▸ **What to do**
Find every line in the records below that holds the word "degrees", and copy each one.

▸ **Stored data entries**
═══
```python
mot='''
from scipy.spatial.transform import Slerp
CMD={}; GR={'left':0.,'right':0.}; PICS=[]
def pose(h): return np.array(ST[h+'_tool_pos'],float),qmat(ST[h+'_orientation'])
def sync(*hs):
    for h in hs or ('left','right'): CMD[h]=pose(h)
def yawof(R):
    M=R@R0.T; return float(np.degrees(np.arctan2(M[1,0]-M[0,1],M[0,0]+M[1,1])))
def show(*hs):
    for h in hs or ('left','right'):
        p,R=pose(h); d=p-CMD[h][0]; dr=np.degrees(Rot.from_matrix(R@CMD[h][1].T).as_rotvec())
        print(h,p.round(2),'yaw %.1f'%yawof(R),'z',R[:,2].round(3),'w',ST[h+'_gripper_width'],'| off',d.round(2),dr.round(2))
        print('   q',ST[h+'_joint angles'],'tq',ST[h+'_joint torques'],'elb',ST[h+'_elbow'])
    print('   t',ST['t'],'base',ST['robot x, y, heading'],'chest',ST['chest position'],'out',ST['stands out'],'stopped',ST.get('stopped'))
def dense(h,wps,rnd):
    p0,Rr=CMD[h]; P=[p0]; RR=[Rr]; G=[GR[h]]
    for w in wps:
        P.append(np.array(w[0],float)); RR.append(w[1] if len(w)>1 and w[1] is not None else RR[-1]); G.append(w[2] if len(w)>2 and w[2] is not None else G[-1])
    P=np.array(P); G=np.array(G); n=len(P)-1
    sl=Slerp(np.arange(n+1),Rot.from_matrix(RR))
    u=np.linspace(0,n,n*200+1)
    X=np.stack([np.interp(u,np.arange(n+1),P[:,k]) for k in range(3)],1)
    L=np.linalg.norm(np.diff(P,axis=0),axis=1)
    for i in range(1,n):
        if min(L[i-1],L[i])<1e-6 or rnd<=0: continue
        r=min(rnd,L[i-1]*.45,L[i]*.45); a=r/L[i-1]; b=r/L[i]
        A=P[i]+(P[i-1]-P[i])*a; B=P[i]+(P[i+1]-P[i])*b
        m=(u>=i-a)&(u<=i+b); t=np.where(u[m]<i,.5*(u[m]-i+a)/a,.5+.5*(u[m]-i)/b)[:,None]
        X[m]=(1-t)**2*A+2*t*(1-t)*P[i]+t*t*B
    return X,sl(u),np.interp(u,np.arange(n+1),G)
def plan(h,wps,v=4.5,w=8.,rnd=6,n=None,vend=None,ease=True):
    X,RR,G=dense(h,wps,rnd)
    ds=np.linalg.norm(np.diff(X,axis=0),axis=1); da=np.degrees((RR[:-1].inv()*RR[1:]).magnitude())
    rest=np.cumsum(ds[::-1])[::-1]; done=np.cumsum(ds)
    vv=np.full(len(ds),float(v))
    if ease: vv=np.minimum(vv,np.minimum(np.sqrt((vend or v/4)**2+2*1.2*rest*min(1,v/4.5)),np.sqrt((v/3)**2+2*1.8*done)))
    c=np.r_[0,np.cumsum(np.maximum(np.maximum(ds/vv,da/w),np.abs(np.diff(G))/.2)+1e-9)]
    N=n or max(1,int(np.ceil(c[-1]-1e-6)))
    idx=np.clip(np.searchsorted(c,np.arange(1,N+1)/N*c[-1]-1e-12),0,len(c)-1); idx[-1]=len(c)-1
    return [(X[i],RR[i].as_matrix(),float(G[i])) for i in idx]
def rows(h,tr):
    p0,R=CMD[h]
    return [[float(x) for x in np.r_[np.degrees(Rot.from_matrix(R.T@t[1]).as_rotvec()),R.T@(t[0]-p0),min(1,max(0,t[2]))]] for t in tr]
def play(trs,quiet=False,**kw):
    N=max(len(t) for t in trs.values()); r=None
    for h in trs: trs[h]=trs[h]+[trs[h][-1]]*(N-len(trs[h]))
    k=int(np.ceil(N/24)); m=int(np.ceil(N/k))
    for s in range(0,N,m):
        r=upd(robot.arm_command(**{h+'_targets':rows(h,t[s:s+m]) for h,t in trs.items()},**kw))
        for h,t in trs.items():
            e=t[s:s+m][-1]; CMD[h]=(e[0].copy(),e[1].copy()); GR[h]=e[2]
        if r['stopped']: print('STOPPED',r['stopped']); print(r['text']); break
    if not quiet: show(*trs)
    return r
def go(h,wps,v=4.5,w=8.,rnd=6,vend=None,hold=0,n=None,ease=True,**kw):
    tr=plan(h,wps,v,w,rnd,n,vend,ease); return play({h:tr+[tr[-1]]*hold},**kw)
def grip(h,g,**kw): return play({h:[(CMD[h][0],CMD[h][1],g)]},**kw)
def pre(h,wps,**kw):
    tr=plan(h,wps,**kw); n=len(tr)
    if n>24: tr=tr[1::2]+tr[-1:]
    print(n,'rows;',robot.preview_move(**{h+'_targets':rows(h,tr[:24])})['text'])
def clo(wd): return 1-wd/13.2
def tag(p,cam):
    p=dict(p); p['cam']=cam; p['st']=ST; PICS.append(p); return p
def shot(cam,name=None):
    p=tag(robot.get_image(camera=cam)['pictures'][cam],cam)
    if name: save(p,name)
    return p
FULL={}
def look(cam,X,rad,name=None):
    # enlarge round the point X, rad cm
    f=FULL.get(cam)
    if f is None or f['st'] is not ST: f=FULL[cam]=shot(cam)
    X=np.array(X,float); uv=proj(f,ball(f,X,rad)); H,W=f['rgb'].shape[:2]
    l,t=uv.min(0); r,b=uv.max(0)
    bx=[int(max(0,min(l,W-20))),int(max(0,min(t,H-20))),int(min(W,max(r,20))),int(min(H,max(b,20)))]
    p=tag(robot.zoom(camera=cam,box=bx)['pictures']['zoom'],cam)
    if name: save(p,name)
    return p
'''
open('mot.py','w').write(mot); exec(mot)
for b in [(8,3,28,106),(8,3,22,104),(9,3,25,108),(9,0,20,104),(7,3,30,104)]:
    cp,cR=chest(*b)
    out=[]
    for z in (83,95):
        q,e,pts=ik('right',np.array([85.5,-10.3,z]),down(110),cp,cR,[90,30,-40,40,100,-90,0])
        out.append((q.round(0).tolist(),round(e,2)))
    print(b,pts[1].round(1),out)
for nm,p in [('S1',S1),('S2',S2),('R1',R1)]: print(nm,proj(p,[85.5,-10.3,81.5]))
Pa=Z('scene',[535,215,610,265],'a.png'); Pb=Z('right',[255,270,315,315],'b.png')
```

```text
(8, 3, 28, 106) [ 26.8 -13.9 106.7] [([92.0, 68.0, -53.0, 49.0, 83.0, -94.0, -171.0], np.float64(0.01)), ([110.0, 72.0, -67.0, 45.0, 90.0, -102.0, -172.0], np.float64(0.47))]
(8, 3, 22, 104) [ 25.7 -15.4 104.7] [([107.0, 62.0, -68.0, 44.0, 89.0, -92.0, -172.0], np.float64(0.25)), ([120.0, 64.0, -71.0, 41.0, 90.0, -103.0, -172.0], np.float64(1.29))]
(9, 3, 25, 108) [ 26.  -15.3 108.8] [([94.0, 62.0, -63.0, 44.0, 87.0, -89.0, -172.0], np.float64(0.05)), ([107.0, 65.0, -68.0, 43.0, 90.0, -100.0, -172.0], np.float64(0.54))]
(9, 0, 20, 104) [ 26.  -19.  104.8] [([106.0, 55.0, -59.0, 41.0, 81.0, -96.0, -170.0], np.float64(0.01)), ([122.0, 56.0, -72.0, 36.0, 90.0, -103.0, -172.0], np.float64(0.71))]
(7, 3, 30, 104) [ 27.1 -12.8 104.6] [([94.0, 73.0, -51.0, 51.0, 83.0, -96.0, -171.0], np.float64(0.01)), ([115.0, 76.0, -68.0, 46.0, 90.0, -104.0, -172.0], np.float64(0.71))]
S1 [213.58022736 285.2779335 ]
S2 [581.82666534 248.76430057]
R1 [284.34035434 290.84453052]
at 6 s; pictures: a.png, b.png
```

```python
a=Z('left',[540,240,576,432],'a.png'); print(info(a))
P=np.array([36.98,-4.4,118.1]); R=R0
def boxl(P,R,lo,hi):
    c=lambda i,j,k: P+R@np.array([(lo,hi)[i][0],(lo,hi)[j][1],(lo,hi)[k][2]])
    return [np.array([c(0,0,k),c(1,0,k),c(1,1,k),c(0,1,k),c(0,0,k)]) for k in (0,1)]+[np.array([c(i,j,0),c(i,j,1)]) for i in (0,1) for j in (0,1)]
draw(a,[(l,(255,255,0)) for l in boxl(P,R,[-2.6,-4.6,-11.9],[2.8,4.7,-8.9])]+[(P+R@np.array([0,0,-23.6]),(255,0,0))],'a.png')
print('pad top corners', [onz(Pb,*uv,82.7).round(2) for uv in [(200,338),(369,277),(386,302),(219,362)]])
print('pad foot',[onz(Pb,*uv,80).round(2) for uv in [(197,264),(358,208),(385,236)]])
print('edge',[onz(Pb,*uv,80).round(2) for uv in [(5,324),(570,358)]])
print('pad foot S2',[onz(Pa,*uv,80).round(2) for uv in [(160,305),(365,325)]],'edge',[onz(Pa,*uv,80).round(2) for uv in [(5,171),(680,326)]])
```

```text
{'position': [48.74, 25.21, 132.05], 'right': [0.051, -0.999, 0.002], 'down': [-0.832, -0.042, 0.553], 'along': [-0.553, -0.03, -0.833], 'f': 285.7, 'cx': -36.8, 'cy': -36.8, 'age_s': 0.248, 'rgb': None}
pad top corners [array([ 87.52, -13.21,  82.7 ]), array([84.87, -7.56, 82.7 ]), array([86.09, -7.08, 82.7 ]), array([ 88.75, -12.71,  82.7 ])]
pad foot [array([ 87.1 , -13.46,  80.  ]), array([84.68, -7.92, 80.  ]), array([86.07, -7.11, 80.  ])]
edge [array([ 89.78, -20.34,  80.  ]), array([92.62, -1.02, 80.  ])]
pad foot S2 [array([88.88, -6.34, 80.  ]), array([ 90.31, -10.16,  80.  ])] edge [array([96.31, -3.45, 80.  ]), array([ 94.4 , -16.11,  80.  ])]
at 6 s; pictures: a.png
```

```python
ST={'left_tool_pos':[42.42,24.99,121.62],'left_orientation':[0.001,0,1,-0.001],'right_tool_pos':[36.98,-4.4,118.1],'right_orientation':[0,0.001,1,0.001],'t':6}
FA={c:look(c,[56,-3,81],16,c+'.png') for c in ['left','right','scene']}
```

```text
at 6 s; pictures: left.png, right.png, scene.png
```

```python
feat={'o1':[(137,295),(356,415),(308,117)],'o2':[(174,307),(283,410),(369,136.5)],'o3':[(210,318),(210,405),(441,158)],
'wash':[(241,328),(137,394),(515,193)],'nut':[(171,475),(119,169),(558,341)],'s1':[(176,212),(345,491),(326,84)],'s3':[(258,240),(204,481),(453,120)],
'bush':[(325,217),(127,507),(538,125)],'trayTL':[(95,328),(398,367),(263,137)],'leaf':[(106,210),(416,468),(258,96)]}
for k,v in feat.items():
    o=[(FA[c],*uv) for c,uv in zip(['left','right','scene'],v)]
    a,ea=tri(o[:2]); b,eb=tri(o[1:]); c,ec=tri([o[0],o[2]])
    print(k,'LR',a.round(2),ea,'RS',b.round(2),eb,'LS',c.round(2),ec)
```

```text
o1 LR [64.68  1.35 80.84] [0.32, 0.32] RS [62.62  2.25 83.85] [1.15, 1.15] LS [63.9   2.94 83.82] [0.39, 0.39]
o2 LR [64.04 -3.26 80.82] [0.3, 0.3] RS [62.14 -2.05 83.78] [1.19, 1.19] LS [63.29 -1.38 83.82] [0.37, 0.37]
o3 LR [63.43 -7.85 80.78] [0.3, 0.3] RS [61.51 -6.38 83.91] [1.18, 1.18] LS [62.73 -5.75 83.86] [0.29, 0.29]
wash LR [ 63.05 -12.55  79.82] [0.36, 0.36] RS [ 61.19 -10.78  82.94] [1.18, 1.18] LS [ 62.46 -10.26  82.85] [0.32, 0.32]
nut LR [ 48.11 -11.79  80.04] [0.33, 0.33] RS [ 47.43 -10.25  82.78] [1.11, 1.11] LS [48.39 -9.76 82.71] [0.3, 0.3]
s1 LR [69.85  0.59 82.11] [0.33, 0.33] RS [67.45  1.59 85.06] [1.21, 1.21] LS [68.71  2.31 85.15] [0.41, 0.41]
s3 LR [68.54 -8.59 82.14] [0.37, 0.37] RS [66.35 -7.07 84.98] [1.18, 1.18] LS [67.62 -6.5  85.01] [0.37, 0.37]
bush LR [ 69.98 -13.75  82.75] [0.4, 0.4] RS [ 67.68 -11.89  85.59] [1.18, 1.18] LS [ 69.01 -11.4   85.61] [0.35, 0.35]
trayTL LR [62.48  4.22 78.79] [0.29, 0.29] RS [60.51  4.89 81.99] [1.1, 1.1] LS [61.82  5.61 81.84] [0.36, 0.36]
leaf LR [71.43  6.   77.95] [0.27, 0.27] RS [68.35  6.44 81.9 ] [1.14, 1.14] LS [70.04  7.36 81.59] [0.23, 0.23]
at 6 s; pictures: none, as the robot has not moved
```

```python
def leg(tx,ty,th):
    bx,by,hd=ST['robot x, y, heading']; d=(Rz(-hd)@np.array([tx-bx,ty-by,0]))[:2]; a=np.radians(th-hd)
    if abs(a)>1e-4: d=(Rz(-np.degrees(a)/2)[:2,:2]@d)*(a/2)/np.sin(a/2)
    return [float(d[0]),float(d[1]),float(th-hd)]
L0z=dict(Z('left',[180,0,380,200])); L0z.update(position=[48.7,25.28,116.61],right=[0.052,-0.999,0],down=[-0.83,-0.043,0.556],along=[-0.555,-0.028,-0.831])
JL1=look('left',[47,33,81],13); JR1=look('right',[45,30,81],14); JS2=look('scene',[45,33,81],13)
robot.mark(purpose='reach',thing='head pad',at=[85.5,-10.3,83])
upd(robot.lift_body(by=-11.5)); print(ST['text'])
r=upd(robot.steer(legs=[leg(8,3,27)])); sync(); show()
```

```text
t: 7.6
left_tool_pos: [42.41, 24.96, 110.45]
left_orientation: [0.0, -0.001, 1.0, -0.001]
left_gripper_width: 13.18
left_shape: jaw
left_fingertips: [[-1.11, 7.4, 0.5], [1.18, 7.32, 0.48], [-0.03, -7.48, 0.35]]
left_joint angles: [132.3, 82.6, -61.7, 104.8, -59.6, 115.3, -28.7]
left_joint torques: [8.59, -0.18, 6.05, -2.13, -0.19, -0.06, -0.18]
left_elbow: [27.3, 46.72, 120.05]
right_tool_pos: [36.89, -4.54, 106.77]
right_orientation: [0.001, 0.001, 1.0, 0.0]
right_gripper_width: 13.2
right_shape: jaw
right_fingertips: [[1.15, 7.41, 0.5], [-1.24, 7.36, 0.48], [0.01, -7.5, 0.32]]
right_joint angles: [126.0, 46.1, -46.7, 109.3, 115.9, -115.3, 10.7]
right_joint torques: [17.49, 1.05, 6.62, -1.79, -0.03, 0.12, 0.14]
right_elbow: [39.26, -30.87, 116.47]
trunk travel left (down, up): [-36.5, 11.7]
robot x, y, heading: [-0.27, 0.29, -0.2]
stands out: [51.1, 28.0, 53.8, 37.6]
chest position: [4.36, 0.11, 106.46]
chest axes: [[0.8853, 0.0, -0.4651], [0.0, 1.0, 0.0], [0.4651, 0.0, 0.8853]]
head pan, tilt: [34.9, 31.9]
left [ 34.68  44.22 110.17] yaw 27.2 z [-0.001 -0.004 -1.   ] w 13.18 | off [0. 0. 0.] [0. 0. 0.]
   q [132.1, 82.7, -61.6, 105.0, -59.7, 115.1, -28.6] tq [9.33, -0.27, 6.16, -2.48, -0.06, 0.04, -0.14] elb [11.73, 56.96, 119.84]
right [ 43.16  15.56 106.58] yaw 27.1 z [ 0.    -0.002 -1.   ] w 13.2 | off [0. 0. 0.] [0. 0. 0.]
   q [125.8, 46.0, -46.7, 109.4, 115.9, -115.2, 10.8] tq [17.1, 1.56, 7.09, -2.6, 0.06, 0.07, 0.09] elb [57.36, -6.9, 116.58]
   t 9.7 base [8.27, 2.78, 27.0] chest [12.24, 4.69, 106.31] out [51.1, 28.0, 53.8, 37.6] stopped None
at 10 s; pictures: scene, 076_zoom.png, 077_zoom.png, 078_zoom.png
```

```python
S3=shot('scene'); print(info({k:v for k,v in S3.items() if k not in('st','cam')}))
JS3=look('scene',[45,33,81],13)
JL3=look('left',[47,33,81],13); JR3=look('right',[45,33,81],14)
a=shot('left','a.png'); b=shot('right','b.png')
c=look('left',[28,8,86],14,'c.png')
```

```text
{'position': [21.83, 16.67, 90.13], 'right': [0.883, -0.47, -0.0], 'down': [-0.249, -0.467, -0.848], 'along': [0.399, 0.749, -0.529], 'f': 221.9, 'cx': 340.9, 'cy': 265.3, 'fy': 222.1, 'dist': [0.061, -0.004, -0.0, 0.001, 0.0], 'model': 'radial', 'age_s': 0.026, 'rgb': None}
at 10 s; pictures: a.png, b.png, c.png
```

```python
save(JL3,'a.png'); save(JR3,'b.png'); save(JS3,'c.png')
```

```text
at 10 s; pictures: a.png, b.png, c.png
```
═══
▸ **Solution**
    M=R@R0.T; return float(np.degrees(np.arctan2(M[1,0]-M[0,1],M[0,0]+M[1,1])))
        p,R=pose(h); d=p-CMD[h][0]; dr=np.degrees(Rot.from_matrix(R@CMD[h][1].T).as_rotvec())
    ds=np.linalg.norm(np.diff(X,axis=0),axis=1); da=np.degrees((RR[:-1].inv()*RR[1:]).magnitude())
    return [[float(x) for x in np.r_[np.degrees(Rot.from_matrix(R.T@t[1]).as_rotvec()),R.T@(t[0]-p0),min(1,max(0,t[2]))]] for t in tr]
    if abs(a)>1e-4: d=(Rz(-np.degrees(a)/2)[:2,:2]@d)*(a/2)/np.sin(a/2)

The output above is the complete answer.